Qu’on en juge : 24% de lymphocytes en plus dans le groupe OGM que dans le groupe contrôle. Un taux de lymphocytes variant de 4200 à 10900 dans le groupe contrôle, de 7000 à 11400 dans le groupe OGM (le fameux décalage vers le haut, et le « pas de points en bas » remarqués immédiatement par les journalistes (remarquons de plus que, s’il y a un groupe avec des rats isolés qui faussent la moyenne, c’est bien le groupe contrôle, pas l’autre). Avec de tels résultats, n’importe quel scientifique sérieux ne peut prendre qu’une décision : faire des tests plus approfondis, et peut-être plus adaptés aussi.
A ce niveau, bien sûr, les anti-OGM sincères ne peuvent que remercier Marc Fellous : cet homme a fait plus en deux ou trois interview pour leur cause que des années de combat acharné (c’est lui qui répond aux journalistes de Canal + dans le fameux reportage qui a fait récemment le tour du web). D’ailleurs, je le remercie personnellement : c’est lui qui m’a incité à approfondir une question sur laquelle je ne m’étais pas trop penché jusque-là. Mais qui me laisse plus que jamais dubitatif : les OGM sont-ils plus dangereux pour la santé, pour l’environnement, ou pour la démocratie ?
Bah voyons.
Mais qui vous empêche de vous renseigner suffisamment bien pour pouvoir vous aussi prétendre à une compréhension du sujet ?

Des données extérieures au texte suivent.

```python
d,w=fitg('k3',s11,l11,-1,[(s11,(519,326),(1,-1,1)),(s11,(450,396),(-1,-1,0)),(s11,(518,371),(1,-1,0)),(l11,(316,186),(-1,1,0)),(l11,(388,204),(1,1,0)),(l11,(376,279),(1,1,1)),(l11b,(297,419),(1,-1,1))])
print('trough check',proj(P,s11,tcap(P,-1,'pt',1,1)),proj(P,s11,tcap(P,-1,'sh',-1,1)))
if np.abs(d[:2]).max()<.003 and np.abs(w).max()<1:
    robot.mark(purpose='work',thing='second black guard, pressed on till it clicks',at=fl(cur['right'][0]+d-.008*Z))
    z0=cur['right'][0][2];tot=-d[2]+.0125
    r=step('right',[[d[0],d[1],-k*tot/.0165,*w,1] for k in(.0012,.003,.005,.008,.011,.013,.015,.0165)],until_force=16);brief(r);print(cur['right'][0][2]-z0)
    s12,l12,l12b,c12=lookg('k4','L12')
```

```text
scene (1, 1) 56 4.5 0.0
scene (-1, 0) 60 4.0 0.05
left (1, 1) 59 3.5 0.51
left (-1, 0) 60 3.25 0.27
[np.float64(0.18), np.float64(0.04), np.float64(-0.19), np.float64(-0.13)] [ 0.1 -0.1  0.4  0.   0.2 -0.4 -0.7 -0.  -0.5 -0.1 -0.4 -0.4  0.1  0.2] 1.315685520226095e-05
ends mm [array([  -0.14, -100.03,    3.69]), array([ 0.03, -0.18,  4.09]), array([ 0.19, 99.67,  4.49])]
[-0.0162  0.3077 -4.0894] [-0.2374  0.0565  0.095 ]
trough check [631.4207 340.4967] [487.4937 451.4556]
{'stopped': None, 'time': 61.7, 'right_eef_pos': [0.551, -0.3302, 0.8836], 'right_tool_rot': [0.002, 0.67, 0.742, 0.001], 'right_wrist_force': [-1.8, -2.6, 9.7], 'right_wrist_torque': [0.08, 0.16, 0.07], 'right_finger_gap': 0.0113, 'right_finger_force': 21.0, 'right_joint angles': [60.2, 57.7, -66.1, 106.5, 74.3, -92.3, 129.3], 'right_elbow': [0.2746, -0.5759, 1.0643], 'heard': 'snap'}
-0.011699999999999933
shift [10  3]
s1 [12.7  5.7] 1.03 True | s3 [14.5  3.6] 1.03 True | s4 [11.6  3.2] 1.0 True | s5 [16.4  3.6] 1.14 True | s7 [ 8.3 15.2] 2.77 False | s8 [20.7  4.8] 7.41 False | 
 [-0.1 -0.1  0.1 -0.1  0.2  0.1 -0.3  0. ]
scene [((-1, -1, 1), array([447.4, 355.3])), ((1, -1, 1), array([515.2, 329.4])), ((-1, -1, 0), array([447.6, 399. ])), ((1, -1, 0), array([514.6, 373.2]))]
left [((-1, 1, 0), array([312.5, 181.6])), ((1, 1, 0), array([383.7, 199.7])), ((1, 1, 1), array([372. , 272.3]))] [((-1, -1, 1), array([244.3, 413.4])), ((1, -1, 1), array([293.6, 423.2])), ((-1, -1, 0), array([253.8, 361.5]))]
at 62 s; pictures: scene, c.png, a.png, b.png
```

La faute à qui si seule une poignée d’experts est capable de fournir un travail complet sur le sujet ? A eux, qui ont fait parti des rares personnes ayant eu le courage d’y consacrer de nombreuses heures par semaine ?!?
Bonjour,
Oui, faisons confiance aux « experts », c’est bien ce que dit M. Fellous…
Et arrêtons, nous simples citoyens ignorants de la science profonde (qu’elle soit statistique, biologique, ou économique, par exemple), de vouloir mettre notre nez dans ces questions qui nous dépassent forcément !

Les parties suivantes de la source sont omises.